Premature termination of inpatient eating disorder treatment: Does timing matter?
Why this work is in the frame
A frame that forgets how it found something cannot be audited. These are the routes that admitted this work.
Bibliographic record
Abstract
BACKGROUND: Premature termination of treatment is a serious problem in the treatment of eating disorders. Prior research attempting to differentiate patients who are able to complete treatment from those who terminate early has yielded mixed results. One proposed explanation for this is a failure to examine the time course of treatment termination. This study was designed to explore associations between baseline patient characteristics and timing of treatment termination. METHODS: Participants were 124 eating disorder patients admitted voluntarily to the inpatient program at Toronto General Hospital between 2009 and 2015. At admission, all patients completed measures of eating disorder symptoms, eating disorder cognitions, depressive symptoms and emotional dysregulation. Body weight was measured weekly. Data analyses were completed using one-way ANOVAs and Chi Square tests.

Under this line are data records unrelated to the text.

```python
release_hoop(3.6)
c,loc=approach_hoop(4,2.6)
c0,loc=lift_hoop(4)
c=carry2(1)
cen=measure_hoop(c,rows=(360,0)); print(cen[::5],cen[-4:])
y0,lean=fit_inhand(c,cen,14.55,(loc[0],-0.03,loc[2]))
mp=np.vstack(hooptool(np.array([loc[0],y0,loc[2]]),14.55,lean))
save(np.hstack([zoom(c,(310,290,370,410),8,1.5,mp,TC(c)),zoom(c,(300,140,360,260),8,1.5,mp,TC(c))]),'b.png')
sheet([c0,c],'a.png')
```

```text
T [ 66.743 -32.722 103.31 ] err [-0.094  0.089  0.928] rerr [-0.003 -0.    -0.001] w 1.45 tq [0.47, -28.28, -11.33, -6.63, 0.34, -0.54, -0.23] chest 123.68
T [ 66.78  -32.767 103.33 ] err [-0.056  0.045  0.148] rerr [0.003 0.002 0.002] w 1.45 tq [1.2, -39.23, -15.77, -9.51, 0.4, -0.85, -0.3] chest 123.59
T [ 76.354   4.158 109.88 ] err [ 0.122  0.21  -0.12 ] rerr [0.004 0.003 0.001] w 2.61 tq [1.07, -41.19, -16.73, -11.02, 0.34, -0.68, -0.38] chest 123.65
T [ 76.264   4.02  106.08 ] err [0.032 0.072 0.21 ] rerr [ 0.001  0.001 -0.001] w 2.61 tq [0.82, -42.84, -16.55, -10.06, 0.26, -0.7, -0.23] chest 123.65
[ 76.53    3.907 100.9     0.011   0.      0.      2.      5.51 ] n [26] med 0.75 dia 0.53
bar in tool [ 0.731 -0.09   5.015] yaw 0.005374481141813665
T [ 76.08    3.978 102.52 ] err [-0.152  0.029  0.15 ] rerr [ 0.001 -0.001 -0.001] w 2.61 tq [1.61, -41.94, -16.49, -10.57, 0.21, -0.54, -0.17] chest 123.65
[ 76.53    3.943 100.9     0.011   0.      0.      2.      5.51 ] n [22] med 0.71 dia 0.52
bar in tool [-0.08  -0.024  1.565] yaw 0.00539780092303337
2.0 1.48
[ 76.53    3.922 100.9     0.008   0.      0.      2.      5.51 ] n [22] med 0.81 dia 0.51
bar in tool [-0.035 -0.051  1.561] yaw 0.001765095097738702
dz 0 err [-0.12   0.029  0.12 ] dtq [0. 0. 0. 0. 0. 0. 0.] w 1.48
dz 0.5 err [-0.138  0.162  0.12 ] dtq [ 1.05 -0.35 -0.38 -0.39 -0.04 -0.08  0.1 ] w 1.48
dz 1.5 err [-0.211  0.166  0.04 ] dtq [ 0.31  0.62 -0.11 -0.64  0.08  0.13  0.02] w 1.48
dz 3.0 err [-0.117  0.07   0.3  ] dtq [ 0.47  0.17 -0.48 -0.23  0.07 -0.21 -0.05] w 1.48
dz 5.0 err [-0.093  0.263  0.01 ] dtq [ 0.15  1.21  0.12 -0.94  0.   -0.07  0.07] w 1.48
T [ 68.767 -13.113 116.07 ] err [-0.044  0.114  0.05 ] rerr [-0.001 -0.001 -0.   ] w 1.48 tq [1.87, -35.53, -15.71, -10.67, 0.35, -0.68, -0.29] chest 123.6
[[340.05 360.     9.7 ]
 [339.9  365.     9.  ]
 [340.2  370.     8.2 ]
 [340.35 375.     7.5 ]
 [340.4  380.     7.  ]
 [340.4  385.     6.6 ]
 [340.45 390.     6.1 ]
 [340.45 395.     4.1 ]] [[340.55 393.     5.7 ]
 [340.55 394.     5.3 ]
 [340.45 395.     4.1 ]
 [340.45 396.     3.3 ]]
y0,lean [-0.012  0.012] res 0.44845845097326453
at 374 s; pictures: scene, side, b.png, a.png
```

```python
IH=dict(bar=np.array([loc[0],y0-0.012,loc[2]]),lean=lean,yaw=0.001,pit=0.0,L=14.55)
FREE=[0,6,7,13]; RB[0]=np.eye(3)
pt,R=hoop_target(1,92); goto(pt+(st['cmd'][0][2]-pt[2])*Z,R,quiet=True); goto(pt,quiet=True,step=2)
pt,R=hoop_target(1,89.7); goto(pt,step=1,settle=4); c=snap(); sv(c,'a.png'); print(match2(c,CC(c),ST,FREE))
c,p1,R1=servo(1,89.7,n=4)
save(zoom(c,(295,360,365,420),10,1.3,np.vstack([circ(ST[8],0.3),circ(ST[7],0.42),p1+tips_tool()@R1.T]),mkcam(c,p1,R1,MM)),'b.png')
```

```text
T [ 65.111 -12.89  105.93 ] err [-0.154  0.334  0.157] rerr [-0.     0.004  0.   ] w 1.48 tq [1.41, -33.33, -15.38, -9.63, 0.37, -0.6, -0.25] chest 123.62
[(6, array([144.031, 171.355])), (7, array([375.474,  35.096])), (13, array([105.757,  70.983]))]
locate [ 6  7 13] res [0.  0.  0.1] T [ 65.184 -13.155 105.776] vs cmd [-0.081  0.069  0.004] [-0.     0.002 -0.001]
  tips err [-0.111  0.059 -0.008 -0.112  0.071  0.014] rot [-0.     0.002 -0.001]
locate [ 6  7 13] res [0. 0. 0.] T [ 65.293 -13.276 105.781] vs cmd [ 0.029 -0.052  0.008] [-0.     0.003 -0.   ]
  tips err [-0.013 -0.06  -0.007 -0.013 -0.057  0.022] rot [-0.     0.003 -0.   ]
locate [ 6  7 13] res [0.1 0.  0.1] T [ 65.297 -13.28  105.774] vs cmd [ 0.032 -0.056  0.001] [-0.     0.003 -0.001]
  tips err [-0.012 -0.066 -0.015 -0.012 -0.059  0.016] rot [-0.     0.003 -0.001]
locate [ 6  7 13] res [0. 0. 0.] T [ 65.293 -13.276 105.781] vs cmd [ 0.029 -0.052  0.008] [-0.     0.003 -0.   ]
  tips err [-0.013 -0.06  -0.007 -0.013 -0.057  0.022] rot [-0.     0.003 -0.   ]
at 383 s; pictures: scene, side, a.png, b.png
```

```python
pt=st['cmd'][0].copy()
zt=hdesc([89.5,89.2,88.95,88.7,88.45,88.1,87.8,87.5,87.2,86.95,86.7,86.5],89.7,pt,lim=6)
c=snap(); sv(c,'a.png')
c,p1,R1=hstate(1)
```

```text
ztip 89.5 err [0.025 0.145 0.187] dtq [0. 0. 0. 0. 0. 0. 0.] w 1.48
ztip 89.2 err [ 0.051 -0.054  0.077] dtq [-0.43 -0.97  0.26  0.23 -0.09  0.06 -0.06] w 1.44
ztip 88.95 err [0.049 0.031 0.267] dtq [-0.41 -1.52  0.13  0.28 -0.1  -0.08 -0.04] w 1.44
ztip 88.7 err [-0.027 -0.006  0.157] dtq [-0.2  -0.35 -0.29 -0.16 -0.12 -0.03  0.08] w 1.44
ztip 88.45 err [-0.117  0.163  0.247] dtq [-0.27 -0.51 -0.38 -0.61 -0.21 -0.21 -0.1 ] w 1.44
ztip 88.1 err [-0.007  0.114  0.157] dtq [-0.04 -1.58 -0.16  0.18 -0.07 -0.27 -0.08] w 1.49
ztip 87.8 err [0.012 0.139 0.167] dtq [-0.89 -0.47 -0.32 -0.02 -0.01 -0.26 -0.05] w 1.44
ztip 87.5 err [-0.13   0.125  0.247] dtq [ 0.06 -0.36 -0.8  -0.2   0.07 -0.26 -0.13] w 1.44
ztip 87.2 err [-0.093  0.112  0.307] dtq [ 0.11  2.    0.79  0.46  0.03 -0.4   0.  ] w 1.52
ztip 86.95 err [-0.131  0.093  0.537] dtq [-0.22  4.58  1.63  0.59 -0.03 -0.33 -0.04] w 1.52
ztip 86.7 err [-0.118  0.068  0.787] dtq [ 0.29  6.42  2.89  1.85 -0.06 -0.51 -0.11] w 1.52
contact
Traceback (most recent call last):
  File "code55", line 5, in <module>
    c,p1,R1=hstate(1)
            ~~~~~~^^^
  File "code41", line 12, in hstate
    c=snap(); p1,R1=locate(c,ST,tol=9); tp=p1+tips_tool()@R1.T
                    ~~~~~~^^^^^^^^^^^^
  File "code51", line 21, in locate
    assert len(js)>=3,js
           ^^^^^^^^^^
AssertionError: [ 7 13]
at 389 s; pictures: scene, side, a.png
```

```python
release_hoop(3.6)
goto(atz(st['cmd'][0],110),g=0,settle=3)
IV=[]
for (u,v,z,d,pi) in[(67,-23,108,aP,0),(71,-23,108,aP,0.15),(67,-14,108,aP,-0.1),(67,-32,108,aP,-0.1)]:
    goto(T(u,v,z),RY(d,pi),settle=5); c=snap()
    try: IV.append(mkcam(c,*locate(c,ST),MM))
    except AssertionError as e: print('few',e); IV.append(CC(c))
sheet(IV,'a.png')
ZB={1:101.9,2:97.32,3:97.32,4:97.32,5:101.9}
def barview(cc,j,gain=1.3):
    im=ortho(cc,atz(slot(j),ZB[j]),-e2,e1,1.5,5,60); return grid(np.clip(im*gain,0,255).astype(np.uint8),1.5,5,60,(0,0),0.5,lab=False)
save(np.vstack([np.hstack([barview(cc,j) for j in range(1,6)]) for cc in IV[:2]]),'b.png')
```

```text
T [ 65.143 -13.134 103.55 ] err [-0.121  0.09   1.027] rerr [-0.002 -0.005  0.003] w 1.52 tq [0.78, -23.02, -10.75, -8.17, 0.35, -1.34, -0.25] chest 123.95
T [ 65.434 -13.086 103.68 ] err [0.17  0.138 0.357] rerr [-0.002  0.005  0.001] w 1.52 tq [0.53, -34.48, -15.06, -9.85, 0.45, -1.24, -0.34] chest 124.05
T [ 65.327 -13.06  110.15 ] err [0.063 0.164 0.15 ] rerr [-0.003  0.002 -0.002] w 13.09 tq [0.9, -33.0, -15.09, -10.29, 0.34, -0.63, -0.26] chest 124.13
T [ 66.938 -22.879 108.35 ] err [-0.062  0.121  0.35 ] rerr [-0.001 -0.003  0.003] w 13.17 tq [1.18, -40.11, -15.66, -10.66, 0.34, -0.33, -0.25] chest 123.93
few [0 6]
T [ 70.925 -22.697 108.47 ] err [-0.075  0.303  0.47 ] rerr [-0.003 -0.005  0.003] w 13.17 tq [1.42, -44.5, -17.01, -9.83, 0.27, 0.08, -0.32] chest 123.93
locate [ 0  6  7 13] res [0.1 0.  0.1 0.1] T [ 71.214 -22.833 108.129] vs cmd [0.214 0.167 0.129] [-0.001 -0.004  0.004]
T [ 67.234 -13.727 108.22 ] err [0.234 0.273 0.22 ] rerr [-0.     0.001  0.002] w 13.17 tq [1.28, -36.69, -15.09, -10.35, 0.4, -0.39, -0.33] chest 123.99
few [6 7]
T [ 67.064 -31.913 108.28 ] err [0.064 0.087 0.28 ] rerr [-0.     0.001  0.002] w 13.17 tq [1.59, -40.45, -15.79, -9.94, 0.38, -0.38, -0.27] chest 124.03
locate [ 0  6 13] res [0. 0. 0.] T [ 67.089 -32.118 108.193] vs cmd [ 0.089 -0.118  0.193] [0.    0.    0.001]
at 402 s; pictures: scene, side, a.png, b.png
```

RESULTS: Results showed significant associations between timing of treatment termination and eating disorder diagnosis, severity of eating disorder cognitions and severity of depressive symptoms. Post-hoc analyses revealed that patients who left treatment early had more severe depressive symptoms, eating disorder cognitions related to eating and difficulties engaging in goal directed behaviors when emotionally dysregulated. CONCLUSIONS: Patients who terminated inpatient treatment early in their admissions differ from patients who terminated later and those who completed treatment. These differences have potential clinical implications for the clinical management of patients with severe eating disorders requiring inpatient admission. Trial registration This paper is not associated with a clinical trial.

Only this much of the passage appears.